Vampire: The Dark Ages was published by White Wolf Publishing in March 1996 as the first in a line of World of Darkness games with historical settings, each based on previous games in the series; the series also included 1997's Werewolf: The Wild West and 1998's Mage: The Sorcerer's Crusade. An updated version titled Dark Ages: Vampire was released in 2002, and received supplements based on other World of Darkness games, including Dark Ages: Mage and Dark Ages: Inquisitor in 2002; Dark Ages: Werewolf in 2003; and Dark Ages: Fae in 2004. A further update of the core game, Vampire Twentieth Anniversary Edition: The Dark Ages, was published by Onyx Path Publishing, and was funded through a Kickstarter campaign in 2014 and released on July 29, 2015.

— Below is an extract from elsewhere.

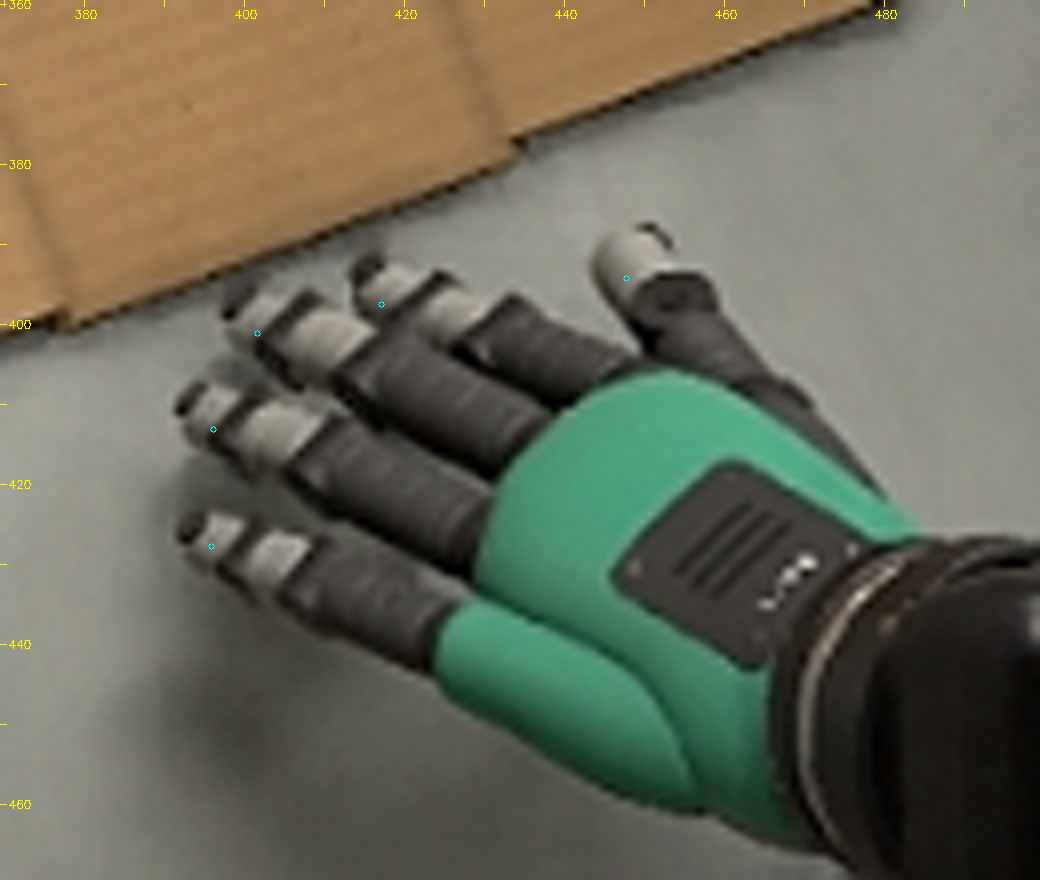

The game was given a French translation and published in France by Hexagonal in November 1996; Twentieth Anniversary Edition also got French and Spanish releases by Arkhane Asylum Publishing and NoSoloRol in 2016 and 2017, respectively, both of which were financed through crowdfunding campaigns, and is planned to be released in Russian by Studio 101 in 2022.

==Reception==

Andy Butcher of Arcane called Vampire: The Dark Ages a great game with a lot of potential for many different kinds of scenarios. He called its "moody" atmosphere one of the biggest achievements of the game, which was helped by the artwork in the rule book, and enjoyed the interaction between the medieval setting and the vampires. He did however criticize how the game does not clearly define the nature of its version of vampires and only describes the setting broadly, making the game more difficult to play unless players have experience with Vampire: The Masquerade and some knowledge of 12th century history. He appreciated the single-roll, dice-based system for determining whether attempted tasks succeed, describing it as "simple and elegant" for allowing degrees of success or failure, but also criticized the gameplay for having unclear combat rules, something he described as a recurring problem in World of Darkness games.

Pyramid magazine reviewed Vampire: The Dark Ages and stated that "Vampire: The Dark Ages is White Wolf's newest and freshest release in its successful Vampire line of game products. Unlike the many supplements and source books which are so prevalent in roleplaying games today, Vampire: The Dark Ages is an entire game unto itself. Indeed, I had never even played a game of Vampire: The Masquerade before, but I was perfectly able (and more than eager) to play with just this one book."

By 1998 White Wolf was facing continued economic problems, and was hitting a crisis. Vampire: The Dark Ages was the only game from their remaining five World of Darkness games – the three historical games, and 1994's Wraith: The Oblivion and 1995's Changeling: The Dreaming – that sold well.

Reception
Review scores
| Source | Rating |
| Arcane | 8/10 |
| Backstab | 7/10 |
| SciFi-Universe | 70/100 |

==Reviews==
- Casus Belli #94
- Australian Realms #29

==Related media==
In 1998, video game publisher Activision acquired the rights to develop video games based on Vampire: The Dark Ages, along with Vampire: The Masquerade and Kindred of the East.

The game was novelized as the thirteen-part Dark Ages Clan Novel series from 2002 to 2004.